Iordanis Konstantinidis

Personal information
- Nationality: German
- Born: 10 June 1998 (age 28) Heidenheim an der Brenz, Germany
- Height: 1.78 m (5 ft 10 in)

Sport
- Country: Germany
- Sport: Taekwondo
- Event: –63 kg
- Club: TSV Dachau 1865 e.V.
- Team: GER
- Turned pro: 2018
- Coached by: Demirhan Aydin, Reinhard Langer
- Retired: 2026
- Now coaching: Ela Aydin Konstantinidis

Achievements and titles
- World finals: 3rd place, bronze medalist(s)
- Regional finals: 3rd place, bronze medalist(s)
- National finals: 1st place, gold medalist(s)
- Highest world ranking: 7 (2021, 2022)

Medal record
Men's taekwondo
Representing Germany
World Championships
| Bronze medal – third place | 2019 Manchester | 63 kg |
European U21 Championships
| Bronze medal – third place | 2017 Sofia | 63 kg |
European Junior Championships
| Bronze medal – third place | 2015 Daugavpils | 63 kg |

= Iordanis Konstantinidis (taekwondo) =

German taekwondo practitioner

Iordanis Konstantinidis (born 10 June 1998) is a German taekwondo athlete and former national team member. He is the 2019 world bronze medallist in the 63 kg weight category.

== Career ==

=== Junior ===

Iordanis Konstantinidis began practicing taekwondo at the age of seven after discovering the sport through martial arts films. He began training in Dachau alongside fellow national team member Ela Aydin and first represented the German national team in a continental competition at the 2013 European Junior Championships in Porto.

In the years following, Konstantinidis took part in international G-ranked competitions as well as the 2014 World Juniors Taekwondo Championships and the 2015 European U21 Championships.

In 2015, he won his first major medal at the international stage, a bronze at the European Junior Taekwondo Championships in Daugavpils.
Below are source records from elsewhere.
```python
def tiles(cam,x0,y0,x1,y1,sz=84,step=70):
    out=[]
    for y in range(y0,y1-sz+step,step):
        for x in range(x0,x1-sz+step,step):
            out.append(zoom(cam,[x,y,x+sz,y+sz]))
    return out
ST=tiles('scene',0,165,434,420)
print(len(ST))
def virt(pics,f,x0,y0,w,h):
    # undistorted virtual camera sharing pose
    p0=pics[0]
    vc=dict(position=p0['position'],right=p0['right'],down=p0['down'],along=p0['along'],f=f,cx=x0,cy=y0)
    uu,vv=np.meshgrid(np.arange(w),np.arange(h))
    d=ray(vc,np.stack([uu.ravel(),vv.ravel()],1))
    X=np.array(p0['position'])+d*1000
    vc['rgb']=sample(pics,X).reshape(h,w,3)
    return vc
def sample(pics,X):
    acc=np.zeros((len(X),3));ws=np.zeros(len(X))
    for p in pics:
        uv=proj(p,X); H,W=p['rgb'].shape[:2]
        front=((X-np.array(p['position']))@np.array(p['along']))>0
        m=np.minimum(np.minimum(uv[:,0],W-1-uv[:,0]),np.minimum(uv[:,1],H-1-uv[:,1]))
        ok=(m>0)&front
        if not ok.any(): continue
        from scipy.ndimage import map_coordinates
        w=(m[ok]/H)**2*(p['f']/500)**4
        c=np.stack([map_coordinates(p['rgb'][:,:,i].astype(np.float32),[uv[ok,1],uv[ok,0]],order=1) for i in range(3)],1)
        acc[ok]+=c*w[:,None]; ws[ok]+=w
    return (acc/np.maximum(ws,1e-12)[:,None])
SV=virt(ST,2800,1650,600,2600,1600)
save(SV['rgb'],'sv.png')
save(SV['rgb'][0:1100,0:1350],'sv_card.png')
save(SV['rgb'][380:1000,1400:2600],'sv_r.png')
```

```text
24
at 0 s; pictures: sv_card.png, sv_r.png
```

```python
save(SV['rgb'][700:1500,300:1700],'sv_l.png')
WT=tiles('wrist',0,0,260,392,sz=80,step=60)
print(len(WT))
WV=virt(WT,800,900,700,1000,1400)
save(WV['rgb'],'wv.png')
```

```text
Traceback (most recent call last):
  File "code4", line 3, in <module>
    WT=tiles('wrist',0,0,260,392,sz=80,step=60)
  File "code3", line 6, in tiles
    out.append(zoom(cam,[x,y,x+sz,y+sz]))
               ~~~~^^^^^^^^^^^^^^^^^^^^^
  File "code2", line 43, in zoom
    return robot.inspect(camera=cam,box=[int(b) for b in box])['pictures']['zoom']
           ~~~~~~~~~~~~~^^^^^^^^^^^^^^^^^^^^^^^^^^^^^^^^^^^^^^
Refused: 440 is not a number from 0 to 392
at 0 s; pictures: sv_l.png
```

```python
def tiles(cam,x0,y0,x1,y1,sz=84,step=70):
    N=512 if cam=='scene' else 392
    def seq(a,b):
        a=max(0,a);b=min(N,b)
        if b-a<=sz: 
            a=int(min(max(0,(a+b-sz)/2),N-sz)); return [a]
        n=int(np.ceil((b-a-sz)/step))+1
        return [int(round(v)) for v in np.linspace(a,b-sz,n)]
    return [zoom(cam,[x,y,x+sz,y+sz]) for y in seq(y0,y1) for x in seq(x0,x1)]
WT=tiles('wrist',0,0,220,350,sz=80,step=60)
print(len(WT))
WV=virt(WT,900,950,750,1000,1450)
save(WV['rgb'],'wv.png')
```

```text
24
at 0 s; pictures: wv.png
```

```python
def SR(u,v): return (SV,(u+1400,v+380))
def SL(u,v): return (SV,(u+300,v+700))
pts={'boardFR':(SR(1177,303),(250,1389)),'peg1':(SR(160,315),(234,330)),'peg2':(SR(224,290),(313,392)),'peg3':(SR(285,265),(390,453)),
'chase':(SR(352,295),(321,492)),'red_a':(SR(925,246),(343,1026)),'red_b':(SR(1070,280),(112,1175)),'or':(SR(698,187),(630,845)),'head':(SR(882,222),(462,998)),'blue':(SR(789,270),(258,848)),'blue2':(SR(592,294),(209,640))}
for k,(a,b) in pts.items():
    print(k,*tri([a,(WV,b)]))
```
In 2017, Konstantinidis won another bronze medal at the European U21 Championships in Sofia.

=== Senior ===

Konstantinidis started competing at the senior level in 2017, when he participated in the World Championships in Muju. The following year, he won a silver medal at the 2018 Multi European Games in Plodiv.

At the 2019 World Championships in Manchester, he beat Dominican athlete Bernardo Pié 12 to 9 in the quarter-finals and lost to China's Zhao Shuai 8 to 10 in the semi-finals to win a bronze medal in the men's 63 kg competition.

Konstantinidis took part in the 2021 and 2022 European Championships. In 2022, he won the gold medal at the Multi European Games held in Sofia. Konstantinidis participated in the 2023 World Championships in Baku, he won his latest international medal - a bronze - at the 2023 Albanian Open in Tirana. In January 2026, he formally announced his retirement and outlined his plans to continue supporting the sport of taekwondo in a coaching capacity.

== Personal life ==

Konstantinidis had joined the sports promotion group of the Bundeswehr (German: Sportfördergruppe der Bundeswehr) in 2018 and had since been a Soldier-Athlete (German: Sportsoldat) during his time as a professional taekwondo athlete until his retirement in 2026.